A recount of the plot wouldn't do any service because there really isn't a plot through line to the movie outside of Lisa's quest to right the wrong of the opening tragedy. But that's maybe half the runtime, as the rest of it is devoted to her mom, Joan (Lonergan's wife, J. Smith-Cameron, who is brilliant in the role), an off-Broadway actress going through previews of her show while also developing a relationship with Ramon (Jean Reno). Lisa also goes through feelings for her good hearted friend Darren (John Gallagher, Jr.) and burnout Paul (Kieran Culkin) as well as her crush on her math teacher, Mr. Aaron (Matt Damon).
I'm gonna stop right there describing anything plot related because it could easily take up the whole page just describing what happens. But Lonergan isn't interested in a standard narrative film, so why treat it that way? The movie is told chronologically and not surrealistically or anything like that, it's just that Lonergan wants to spread things out and really get a sense of Lisa's life as she swings through her emotions (good, bad, and indifferent) and relationships. And it's here that he really lets Anna Paquin shine as she embodies each of those emotions and never makes Lisa feel like anything other than an intelligent teenage girl struggling to find her way in life and making many, many mistakes along that way. It's one of the great performances of the decade and should've swept every award show in 2011.
One complaint about the actors is that we know many of the names, but that doesn't correspond to their screen time. Allison Janney has one scene, Mark Ruffalo has about one and a half, I'm not sure why Matthew Broderick was cast in the small and unimportant role he was cast in, etc. It's not distracting like The Thin Red Line is when John Travolta, George Clooney, Adrien Brody, and others step on screen for a few seconds to distract us from the movie. So it's not a big complaint, but it's still there.
You might be thinking "isn't Anna Paquin in her 30's? Too old to believably play a high schooler." And you'd be right thinking that in 2014, or even 2011 when Margaret was released and Paquin was 29. But the movie was actually shot in 2005, when Paquin was just 23 playing high school age, much more acceptable. Lonergan had final cut, so the studio couldn't take the movie away from him and cut it themselves, but the director and the studio could never agree on a length of cut. It wasn't supposed to be longer than 150 minutes, so even when Lonergan's friend Martin Scorsese and his 3-time Oscar winning editor Thelma Schoonmaker came in to help out, their cut was 165 minutes, a cut Lonergan approved but the studio thought was still too long. Lawsuits ensued between the studio, filmmakers, financiers and probably more we haven't heard about.

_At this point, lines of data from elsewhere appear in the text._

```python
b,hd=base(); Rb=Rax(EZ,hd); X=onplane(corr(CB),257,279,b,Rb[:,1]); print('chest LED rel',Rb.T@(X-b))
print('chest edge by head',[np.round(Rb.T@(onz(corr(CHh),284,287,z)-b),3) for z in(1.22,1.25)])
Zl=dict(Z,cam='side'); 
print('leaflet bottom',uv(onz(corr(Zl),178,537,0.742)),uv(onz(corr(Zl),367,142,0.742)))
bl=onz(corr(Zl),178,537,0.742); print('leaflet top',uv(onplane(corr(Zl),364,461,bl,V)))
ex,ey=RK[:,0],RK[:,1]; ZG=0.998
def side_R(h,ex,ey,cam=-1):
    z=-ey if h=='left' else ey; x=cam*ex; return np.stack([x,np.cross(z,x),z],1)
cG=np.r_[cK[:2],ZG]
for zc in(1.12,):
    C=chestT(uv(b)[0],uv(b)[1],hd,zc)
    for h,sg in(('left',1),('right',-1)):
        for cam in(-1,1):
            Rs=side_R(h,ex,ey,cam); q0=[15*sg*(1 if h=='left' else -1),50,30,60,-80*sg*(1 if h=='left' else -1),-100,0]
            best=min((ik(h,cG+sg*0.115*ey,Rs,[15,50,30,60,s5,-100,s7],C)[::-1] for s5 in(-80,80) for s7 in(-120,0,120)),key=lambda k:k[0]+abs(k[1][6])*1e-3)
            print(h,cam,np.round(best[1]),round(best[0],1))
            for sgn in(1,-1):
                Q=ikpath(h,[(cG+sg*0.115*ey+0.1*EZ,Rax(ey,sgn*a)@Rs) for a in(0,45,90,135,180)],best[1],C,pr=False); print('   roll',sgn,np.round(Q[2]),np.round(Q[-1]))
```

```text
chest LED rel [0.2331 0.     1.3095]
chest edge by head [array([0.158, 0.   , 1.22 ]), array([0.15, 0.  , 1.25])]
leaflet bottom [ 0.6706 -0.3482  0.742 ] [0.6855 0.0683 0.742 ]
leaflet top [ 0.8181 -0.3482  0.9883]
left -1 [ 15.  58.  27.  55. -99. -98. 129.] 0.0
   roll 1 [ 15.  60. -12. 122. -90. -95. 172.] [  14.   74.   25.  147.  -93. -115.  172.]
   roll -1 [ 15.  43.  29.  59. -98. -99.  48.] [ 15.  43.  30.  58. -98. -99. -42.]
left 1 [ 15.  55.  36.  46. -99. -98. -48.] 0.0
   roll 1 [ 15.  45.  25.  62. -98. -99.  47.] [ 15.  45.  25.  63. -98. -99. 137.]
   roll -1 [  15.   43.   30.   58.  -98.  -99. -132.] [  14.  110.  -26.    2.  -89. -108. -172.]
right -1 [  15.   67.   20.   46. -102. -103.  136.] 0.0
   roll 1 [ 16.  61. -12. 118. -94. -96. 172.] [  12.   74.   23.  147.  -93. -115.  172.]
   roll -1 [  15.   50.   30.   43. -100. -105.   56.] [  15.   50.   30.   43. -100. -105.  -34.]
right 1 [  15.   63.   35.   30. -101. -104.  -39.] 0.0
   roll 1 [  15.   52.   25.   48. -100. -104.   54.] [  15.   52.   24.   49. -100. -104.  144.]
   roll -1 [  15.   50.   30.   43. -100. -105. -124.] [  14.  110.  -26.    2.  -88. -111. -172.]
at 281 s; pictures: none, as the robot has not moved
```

Ultimately we got the movie in 2011, and I'm glad we did. While I'm not one of those many people saying it's one of the best films of the decade, it's well worth watching because it's so interesting and impeccably acted by the entire cast. And the more I think about it, sometimes movies like this that I don't think make a big impact on me, because of their lack of narrative, actually keep haunting me with their perfectly drawn characters and situations. Ramin Bahrani's Man Push Cart (ironically released the same year Margaret was shot) was a similar example that kept coming back to me as I thought about Margaret in that way. Anyway, if you even have a passing interest in seeing the movie, I'd encourage you to. You won't be disappointed.